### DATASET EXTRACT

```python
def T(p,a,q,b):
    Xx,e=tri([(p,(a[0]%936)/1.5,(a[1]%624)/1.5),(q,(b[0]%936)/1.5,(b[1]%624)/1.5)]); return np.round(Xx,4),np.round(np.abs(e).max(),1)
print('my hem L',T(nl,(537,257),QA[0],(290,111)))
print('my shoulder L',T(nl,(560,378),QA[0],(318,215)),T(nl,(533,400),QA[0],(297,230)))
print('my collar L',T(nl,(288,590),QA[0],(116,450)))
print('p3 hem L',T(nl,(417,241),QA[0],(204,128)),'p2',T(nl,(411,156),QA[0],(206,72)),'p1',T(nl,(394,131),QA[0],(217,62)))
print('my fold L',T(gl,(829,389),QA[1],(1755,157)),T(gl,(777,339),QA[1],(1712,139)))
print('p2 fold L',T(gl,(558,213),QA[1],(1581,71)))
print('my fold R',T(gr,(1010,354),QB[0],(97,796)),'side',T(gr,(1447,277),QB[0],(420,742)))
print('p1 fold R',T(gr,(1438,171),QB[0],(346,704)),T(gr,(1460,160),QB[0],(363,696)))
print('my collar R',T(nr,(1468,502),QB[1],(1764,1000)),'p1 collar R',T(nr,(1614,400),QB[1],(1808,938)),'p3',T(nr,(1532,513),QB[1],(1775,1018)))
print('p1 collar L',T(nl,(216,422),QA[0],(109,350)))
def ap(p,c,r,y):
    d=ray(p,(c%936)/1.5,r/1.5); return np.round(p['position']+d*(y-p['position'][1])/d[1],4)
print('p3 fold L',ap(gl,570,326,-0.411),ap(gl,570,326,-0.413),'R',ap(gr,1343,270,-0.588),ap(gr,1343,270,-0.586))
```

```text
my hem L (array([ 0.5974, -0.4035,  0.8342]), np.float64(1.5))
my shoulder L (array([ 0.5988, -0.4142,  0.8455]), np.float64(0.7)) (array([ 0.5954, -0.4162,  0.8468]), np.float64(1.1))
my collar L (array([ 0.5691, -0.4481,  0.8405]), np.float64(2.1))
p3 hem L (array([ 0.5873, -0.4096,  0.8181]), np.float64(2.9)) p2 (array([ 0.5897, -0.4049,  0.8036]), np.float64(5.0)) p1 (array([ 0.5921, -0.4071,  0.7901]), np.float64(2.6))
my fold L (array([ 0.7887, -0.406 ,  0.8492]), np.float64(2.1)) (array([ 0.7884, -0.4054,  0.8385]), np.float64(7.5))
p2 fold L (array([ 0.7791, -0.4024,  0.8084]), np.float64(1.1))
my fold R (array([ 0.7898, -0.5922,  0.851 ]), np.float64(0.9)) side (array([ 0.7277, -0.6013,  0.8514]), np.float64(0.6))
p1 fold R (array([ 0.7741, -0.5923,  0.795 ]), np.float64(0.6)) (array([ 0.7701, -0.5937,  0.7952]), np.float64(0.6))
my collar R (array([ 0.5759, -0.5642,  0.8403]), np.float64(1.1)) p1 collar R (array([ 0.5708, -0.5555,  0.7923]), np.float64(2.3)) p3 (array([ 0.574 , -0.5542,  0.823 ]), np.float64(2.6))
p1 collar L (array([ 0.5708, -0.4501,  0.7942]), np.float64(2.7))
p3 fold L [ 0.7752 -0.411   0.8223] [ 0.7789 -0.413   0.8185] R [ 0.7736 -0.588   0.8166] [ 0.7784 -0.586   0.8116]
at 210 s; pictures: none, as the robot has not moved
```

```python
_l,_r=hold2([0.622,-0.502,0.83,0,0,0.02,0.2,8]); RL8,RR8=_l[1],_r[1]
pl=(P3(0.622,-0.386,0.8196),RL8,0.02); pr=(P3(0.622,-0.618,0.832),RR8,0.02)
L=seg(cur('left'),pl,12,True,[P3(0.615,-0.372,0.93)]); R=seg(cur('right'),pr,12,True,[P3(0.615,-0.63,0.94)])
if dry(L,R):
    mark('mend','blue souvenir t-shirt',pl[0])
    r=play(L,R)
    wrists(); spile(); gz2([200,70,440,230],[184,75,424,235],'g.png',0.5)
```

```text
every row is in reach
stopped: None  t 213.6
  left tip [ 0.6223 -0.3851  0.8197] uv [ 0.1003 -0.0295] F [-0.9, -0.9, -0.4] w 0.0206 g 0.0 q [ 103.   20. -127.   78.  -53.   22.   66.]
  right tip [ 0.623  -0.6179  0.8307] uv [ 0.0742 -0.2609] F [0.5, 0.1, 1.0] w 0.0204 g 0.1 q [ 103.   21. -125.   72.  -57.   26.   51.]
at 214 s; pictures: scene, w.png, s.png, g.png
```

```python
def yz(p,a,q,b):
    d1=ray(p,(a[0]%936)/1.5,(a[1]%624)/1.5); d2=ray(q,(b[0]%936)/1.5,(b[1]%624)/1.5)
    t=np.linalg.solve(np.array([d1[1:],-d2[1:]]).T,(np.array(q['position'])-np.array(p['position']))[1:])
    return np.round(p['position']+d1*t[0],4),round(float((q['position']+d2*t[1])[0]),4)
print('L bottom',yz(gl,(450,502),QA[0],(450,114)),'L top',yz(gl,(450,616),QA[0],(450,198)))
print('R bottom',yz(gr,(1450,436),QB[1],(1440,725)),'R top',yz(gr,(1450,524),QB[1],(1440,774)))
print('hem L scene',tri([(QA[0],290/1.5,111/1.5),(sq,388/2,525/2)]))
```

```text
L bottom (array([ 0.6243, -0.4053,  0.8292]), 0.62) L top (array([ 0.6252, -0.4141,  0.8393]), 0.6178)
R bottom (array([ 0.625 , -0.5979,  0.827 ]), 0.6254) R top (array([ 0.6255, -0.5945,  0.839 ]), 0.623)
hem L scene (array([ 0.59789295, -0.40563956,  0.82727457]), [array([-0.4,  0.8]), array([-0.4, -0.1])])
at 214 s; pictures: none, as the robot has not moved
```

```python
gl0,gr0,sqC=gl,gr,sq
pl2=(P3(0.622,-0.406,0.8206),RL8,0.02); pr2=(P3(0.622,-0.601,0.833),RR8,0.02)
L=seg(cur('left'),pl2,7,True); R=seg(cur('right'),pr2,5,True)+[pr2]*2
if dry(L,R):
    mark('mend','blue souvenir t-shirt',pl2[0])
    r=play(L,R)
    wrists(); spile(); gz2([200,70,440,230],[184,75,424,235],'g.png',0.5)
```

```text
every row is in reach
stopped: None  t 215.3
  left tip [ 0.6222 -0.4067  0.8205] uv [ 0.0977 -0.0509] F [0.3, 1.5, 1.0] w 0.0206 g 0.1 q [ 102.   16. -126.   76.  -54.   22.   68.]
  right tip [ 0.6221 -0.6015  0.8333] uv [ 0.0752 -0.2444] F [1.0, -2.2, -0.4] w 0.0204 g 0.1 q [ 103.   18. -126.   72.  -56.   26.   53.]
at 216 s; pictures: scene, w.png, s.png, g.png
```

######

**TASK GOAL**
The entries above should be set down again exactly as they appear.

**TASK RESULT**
```python
def T(p,a,q,b):
    Xx,e=tri([(p,(a[0]%936)/1.5,(a[1]%624)/1.5),(q,(b[0]%936)/1.5,(b[1]%624)/1.5)]); return np.round(Xx,4),np.round(np.abs(e).max(),1)
print('my hem L',T(nl,(537,257),QA[0],(290,111)))
print('my shoulder L',T(nl,(560,378),QA[0],(318,215)),T(nl,(533,400),QA[0],(297,230)))
print('my collar L',T(nl,(288,590),QA[0],(116,450)))
print('p3 hem L',T(nl,(417,241),QA[0],(204,128)),'p2',T(nl,(411,156),QA[0],(206,72)),'p1',T(nl,(394,131),QA[0],(217,62)))
print('my fold L',T(gl,(829,389),QA[1],(1755,157)),T(gl,(777,339),QA[1],(1712,139)))
print('p2 fold L',T(gl,(558,213),QA[1],(1581,71)))
print('my fold R',T(gr,(1010,354),QB[0],(97,796)),'side',T(gr,(1447,277),QB[0],(420,742)))
print('p1 fold R',T(gr,(1438,171),QB[0],(346,704)),T(gr,(1460,160),QB[0],(363,696)))
print('my collar R',T(nr,(1468,502),QB[1],(1764,1000)),'p1 collar R',T(nr,(1614,400),QB[1],(1808,938)),'p3',T(nr,(1532,513),QB[1],(1775,1018)))
print('p1 collar L',T(nl,(216,422),QA[0],(109,350)))
def ap(p,c,r,y):
    d=ray(p,(c%936)/1.5,r/1.5); return np.round(p['position']+d*(y-p['position'][1])/d[1],4)
print('p3 fold L',ap(gl,570,326,-0.411),ap(gl,570,326,-0.413),'R',ap(gr,1343,270,-0.588),ap(gr,1343,270,-0.586))
```

```text
my hem L (array([ 0.5974, -0.4035,  0.8342]), np.float64(1.5))
my shoulder L (array([ 0.5988, -0.4142,  0.8455]), np.float64(0.7)) (array([ 0.5954, -0.4162,  0.8468]), np.float64(1.1))
my collar L (array([ 0.5691, -0.4481,  0.8405]), np.float64(2.1))
p3 hem L (array([ 0.5873, -0.4096,  0.8181]), np.float64(2.9)) p2 (array([ 0.5897, -0.4049,  0.8036]), np.float64(5.0)) p1 (array([ 0.5921, -0.4071,  0.7901]), np.float64(2.6))
my fold L (array([ 0.7887, -0.406 ,  0.8492]), np.float64(2.1)) (array([ 0.7884, -0.4054,  0.8385]), np.float64(7.5))
p2 fold L (array([ 0.7791, -0.4024,  0.8084]), np.float64(1.1))
my fold R (array([ 0.7898, -0.5922,  0.851 ]), np.float64(0.9)) side (array([ 0.7277, -0.6013,  0.8514]), np.float64(0.6))
p1 fold R (array([ 0.7741, -0.5923,  0.795 ]), np.float64(0.6)) (array([ 0.7701, -0.5937,  0.7952]), np.float64(0.6))
my collar R (array([ 0.5759, -0.5642,  0.8403]), np.float64(1.1)) p1 collar R (array([ 0.5708, -0.5555,  0.7923]), np.float64(2.3)) p3 (array([ 0.574 , -0.5542,  0.823 ]), np.float64(2.6))
p1 collar L (array([ 0.5708, -0.4501,  0.7942]), np.float64(2.7))
p3 fold L [ 0.7752 -0.411   0.8223] [ 0.7789 -0.413   0.8185] R [ 0.7736 -0.588   0.8166] [ 0.7784 -0.586   0.8116]
at 210 s; pictures: none, as the robot has not moved
```

```python
_l,_r=hold2([0.622,-0.502,0.83,0,0,0.02,0.2,8]); RL8,RR8=_l[1],_r[1]
pl=(P3(0.622,-0.386,0.8196),RL8,0.02); pr=(P3(0.622,-0.618,0.832),RR8,0.02)
L=seg(cur('left'),pl,12,True,[P3(0.615,-0.372,0.93)]); R=seg(cur('right'),pr,12,True,[P3(0.615,-0.63,0.94)])
if dry(L,R):
    mark('mend','blue souvenir t-shirt',pl[0])
    r=play(L,R)
    wrists(); spile(); gz2([200,70,440,230],[184,75,424,235],'g.png',0.5)
```

```text
every row is in reach
stopped: None  t 213.6
  left tip [ 0.6223 -0.3851  0.8197] uv [ 0.1003 -0.0295] F [-0.9, -0.9, -0.4] w 0.0206 g 0.0 q [ 103.   20. -127.   78.  -53.   22.   66.]
  right tip [ 0.623  -0.6179  0.8307] uv [ 0.0742 -0.2609] F [0.5, 0.1, 1.0] w 0.0204 g 0.1 q [ 103.   21. -125.   72.  -57.   26.   51.]
at 214 s; pictures: scene, w.png, s.png, g.png
```

```python
def yz(p,a,q,b):
    d1=ray(p,(a[0]%936)/1.5,(a[1]%624)/1.5); d2=ray(q,(b[0]%936)/1.5,(b[1]%624)/1.5)
    t=np.linalg.solve(np.array([d1[1:],-d2[1:]]).T,(np.array(q['position'])-np.array(p['position']))[1:])
    return np.round(p['position']+d1*t[0],4),round(float((q['position']+d2*t[1])[0]),4)
print('L bottom',yz(gl,(450,502),QA[0],(450,114)),'L top',yz(gl,(450,616),QA[0],(450,198)))
print('R bottom',yz(gr,(1450,436),QB[1],(1440,725)),'R top',yz(gr,(1450,524),QB[1],(1440,774)))
print('hem L scene',tri([(QA[0],290/1.5,111/1.5),(sq,388/2,525/2)]))
```

```text
L bottom (array([ 0.6243, -0.4053,  0.8292]), 0.62) L top (array([ 0.6252, -0.4141,  0.8393]), 0.6178)
R bottom (array([ 0.625 , -0.5979,  0.827 ]), 0.6254) R top (array([ 0.6255, -0.5945,  0.839 ]), 0.623)
hem L scene (array([ 0.59789295, -0.40563956,  0.82727457]), [array([-0.4,  0.8]), array([-0.4, -0.1])])
at 214 s; pictures: none, as the robot has not moved
```

```python
gl0,gr0,sqC=gl,gr,sq
pl2=(P3(0.622,-0.406,0.8206),RL8,0.02); pr2=(P3(0.622,-0.601,0.833),RR8,0.02)
L=seg(cur('left'),pl2,7,True); R=seg(cur('right'),pr2,5,True)+[pr2]*2
if dry(L,R):
    mark('mend','blue souvenir t-shirt',pl2[0])
    r=play(L,R)
    wrists(); spile(); gz2([200,70,440,230],[184,75,424,235],'g.png',0.5)
```

```text
every row is in reach
stopped: None  t 215.3
  left tip [ 0.6222 -0.4067  0.8205] uv [ 0.0977 -0.0509] F [0.3, 1.5, 1.0] w 0.0206 g 0.1 q [ 102.   16. -126.   76.  -54.   22.   68.]
  right tip [ 0.6221 -0.6015  0.8333] uv [ 0.0752 -0.2444] F [1.0, -2.2, -0.4] w 0.0204 g 0.1 q [ 103.   18. -126.   72.  -56.   26.   53.]
at 216 s; pictures: scene, w.png, s.png, g.png
```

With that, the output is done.